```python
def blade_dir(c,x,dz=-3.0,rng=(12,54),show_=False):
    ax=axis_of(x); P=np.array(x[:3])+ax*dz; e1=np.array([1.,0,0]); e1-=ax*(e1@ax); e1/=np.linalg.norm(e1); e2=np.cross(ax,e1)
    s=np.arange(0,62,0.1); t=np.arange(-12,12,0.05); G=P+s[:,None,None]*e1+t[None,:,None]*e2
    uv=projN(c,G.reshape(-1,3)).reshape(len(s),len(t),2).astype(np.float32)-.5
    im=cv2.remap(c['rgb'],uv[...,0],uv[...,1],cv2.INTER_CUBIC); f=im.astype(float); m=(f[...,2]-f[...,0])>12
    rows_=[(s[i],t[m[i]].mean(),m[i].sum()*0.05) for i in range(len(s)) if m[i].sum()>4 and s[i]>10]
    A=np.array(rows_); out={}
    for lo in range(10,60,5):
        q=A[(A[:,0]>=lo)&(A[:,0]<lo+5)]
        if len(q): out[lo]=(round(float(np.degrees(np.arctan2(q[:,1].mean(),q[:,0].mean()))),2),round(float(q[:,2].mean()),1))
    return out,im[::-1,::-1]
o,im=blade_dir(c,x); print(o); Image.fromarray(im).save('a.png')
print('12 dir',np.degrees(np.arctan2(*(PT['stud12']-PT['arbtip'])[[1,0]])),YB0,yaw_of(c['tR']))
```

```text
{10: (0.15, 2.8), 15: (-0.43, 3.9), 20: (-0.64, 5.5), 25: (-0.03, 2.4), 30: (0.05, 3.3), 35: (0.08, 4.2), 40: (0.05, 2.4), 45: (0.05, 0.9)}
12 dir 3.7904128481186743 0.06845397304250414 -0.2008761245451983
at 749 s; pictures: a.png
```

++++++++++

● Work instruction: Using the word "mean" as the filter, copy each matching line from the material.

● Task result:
    rows_=[(s[i],t[m[i]].mean(),m[i].sum()*0.05) for i in range(len(s)) if m[i].sum()>4 and s[i]>10]
        if len(q): out[lo]=(round(float(np.degrees(np.arctan2(q[:,1].mean(),q[:,0].mean()))),2),round(float(q[:,2].mean()),1))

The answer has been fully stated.